Los Angeles teachers are planning to go on strike on Jan. 10—but the school district this week asked a federal judge to prevent special education teachers from leaving the classroom. 

However, on Friday evening, U.S. District Court Judge Ronald S.W. Lew denied the Los Angeles Unified school district's attempt.

To use an analogy from the ongoing partial government shutdown, the district had wanted special education teachers and other employees who provide services to students with special needs to be considered "essential personnel," and blocked from going on strike. Teachers are planning to strike over a contract dispute; they've asked for pay raises, class-size reductions, fewer required tests, and more school nurses, counselors, social workers, and librarians. The district has offered a smaller pay bump and class-size reductions in some schools.

"A strike would be detrimental to students with disabilities and their families, depriving the students of the special-education support and services they rely on each day," said David Holmquist, the general counsel for the Los Angeles Unified school district, in a statement upon filing the request. 

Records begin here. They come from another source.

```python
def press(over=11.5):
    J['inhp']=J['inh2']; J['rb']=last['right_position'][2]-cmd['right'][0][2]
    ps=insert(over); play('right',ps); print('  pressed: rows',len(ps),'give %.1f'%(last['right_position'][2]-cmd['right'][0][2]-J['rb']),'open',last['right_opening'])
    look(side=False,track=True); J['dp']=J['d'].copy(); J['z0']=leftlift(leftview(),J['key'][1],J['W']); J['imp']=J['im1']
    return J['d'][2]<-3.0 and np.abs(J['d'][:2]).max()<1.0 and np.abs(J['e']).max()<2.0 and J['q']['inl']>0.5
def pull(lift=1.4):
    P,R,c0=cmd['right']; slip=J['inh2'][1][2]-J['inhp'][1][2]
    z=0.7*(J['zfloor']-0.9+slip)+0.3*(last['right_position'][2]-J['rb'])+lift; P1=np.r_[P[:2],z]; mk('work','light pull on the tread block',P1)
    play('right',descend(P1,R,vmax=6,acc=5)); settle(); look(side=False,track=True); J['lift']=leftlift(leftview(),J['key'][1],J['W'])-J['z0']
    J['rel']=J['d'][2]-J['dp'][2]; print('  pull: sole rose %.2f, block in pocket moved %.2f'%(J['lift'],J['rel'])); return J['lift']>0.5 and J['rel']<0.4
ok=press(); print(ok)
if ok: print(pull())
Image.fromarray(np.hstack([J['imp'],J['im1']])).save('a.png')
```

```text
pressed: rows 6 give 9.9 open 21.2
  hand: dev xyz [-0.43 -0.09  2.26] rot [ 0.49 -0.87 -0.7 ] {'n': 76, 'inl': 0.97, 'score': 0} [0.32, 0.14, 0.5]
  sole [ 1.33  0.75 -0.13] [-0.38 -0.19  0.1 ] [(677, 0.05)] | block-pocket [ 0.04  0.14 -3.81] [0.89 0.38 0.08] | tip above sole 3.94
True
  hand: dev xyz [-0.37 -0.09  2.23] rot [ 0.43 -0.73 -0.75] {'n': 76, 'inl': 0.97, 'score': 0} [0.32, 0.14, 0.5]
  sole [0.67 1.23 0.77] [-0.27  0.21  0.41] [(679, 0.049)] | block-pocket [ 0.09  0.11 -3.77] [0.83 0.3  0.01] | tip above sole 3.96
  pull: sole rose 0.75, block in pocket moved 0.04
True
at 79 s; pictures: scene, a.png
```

The district's statement added: "In the event of a strike, these students' health and safety would be in jeopardy. They could get hurt, hurt themselves, or hurt others."

Los Angeles Unified was asking the court to enforce a 1996 decree that ordered Los Angeles Unified to provide appropriate special education services to students with disabilities. The district had settled with parents and students who said that students with special needs were being deprived of an education.

But Lew wrote that the district "is attempting, prematurely, to bring an unrelated party into a long-settled dispute without any explanation as to how [the teachers' union] would be legally liable," according to the Los Angeles Times

Lew said the district could potentially file a claim against the union later, but it would have to be after the start of the strike.

In a statement, the district said it will "take all steps necessary to protect the health, safety, and educational rights of students with disabilities, as well as of all students, including the filing of legal actions."

In filing the initial request, the district was making an unusual legal argument, and there's not a lot of precedent when it comes to special education teachers and strikes, said Jon Shelton, an associate professor of democracy and justice studies at the University of Wisconsin-Green Bay, who has written a book about the history of teacher strikes.

Still, the 1996 decree was a unique tool for Los Angeles Unified: "It's not something that most school districts have to use as leverage," Shelton said. 

Protecting Students or 'Hail Mary Pass'? 

There are more than 60,000 students with disabilities in the Los Angeles school system. About half of this population is in need of "critical support to maintain their health and safety," according to the district. While schools will remain open during the strike and instruction will be provided by substitutes and administrators, the district has said that school sites might merge or relocate—which could have a negative impact on, among others, visually and hearing-impaired students. Also, there are about 11,500 students with autism in the district, and those students "typically do not handle changes in their schedule well," the district said in the court documents.

The district will most likely not be able to obtain enough substitutes to cover for these students, according to court documents. A strike would "severely hamper the district's ability to meet its special education obligations," LAUSD's attorneys wrote. 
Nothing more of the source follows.